INCIDENTE: EMBARGOS DE DECLARAÇÃO

RELATOR: Juiz Federal JULIO GUILHERME BEREZOSKI SCHATTSCHNEIDER

PRESIDENTE: Desembargadora Federal TAIS SCHILLING FERRAZ

PROCURADOR (A): ALEXANDRE AMARAL GAVRONSKI

APELANTE: INSTITUTO NACIONAL DO SEGURO SOCIAL - INSS (RÉU)

APELADO: TERESINHA DE JESUS NETO BONETO (AUTOR)

ADVOGADO: LIZIANE AZEVEDO BARROS (OAB RS070676)

Certifico que este processo foi incluído no 2º Aditamento da Sessão Telepresencial do dia 05/05/2021, na sequência 1548, disponibilizada no DE de 26/04/2021.

Certifico que a 6ª Turma, ao apreciar os autos do processo em epígrafe, proferiu a seguinte decisão:

A 6ª TURMA DECIDIU, POR UNANIMIDADE, DAR PROVIMENTO AOS EMBARGOS DE DECLARAÇÃO.
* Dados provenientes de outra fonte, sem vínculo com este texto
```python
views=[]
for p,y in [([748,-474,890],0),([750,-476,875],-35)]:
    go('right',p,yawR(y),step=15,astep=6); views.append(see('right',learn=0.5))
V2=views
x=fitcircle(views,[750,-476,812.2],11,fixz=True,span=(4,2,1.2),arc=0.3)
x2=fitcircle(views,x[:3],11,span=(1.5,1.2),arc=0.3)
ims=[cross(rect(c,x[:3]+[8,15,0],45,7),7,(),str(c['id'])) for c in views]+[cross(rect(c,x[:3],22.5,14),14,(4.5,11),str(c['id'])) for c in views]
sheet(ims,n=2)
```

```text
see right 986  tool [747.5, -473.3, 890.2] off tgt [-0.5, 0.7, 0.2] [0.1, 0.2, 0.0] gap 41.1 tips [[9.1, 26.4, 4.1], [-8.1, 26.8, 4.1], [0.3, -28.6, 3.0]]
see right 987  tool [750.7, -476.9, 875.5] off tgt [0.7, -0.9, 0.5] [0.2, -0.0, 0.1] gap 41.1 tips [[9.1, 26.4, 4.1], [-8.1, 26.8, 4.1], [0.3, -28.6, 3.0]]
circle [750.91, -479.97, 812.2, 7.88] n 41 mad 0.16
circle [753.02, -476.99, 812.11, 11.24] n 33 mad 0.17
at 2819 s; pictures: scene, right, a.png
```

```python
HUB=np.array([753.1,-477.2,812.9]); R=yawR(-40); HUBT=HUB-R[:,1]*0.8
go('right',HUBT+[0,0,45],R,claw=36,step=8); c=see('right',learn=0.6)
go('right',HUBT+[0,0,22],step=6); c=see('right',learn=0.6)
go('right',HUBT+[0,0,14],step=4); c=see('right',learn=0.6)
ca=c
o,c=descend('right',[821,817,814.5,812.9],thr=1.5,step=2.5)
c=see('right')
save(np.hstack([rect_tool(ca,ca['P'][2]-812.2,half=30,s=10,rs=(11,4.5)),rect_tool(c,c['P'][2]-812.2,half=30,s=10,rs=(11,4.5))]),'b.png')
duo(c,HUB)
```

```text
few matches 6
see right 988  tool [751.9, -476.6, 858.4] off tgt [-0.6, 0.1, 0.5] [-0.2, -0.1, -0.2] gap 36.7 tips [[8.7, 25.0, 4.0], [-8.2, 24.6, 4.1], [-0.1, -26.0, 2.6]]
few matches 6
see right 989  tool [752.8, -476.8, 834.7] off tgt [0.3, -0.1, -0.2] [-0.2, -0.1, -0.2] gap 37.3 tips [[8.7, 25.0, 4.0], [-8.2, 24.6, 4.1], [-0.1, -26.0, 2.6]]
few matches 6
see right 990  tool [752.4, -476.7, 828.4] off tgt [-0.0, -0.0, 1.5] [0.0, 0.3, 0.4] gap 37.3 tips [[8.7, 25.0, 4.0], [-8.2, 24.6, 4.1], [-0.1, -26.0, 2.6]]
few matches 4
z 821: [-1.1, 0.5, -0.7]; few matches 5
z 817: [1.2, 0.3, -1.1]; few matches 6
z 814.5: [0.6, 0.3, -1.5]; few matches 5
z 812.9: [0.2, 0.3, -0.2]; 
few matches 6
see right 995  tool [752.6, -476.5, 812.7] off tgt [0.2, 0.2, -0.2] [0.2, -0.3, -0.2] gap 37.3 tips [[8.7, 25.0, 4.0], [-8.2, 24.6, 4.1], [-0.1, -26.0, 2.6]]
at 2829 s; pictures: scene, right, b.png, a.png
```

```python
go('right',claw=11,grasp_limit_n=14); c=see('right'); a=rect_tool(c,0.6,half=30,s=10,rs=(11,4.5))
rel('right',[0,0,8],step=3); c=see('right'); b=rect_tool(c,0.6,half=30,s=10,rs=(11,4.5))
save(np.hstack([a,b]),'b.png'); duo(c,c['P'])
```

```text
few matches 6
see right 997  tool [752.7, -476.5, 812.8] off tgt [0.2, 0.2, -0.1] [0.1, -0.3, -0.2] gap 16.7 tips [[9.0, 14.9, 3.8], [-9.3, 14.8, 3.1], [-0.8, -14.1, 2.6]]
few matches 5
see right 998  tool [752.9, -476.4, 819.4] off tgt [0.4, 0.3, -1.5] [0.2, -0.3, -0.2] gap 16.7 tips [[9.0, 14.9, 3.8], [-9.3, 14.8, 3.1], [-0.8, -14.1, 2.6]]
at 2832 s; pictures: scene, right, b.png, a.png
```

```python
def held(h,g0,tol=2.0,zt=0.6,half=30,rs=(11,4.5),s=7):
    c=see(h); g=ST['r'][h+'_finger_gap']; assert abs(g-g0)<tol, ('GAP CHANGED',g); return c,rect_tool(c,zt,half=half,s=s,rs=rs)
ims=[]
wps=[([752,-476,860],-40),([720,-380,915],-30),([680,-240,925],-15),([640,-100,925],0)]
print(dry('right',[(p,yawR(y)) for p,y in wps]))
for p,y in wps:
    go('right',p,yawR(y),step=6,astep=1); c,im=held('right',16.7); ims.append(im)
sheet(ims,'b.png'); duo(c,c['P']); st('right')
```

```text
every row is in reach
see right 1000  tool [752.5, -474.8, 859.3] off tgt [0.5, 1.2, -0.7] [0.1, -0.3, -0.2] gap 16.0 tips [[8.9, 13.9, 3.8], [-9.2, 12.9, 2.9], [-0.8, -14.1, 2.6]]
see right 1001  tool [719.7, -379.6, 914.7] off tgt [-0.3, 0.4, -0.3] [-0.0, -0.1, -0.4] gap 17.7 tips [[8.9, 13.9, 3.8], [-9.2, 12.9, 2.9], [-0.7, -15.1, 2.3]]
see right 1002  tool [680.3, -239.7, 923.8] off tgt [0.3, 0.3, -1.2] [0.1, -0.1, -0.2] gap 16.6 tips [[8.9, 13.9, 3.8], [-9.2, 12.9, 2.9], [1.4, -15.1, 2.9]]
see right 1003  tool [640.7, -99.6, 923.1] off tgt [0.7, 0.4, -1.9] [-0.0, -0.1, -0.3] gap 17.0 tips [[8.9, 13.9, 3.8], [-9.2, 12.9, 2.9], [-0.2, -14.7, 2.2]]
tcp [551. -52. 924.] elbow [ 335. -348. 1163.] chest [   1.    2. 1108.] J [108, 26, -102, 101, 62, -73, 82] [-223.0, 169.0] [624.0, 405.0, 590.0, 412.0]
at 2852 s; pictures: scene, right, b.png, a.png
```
RELATOR DO ACÓRDÃO: Juiz Federal JULIO GUILHERME BEREZOSKI SCHATTSCHNEIDER

Votante: Juiz Federal JULIO GUILHERME BEREZOSKI SCHATTSCHNEIDER

Votante: Desembargador Federal JOÃO BATISTA PINTO SILVEIRA

Votante: Desembargadora Federal TAIS SCHILLING FERRAZ

PAULO ROBERTO DO AMARAL NUNES

Secretário


Conferência de autenticidade emitida em 11/05/2021 00:24:17.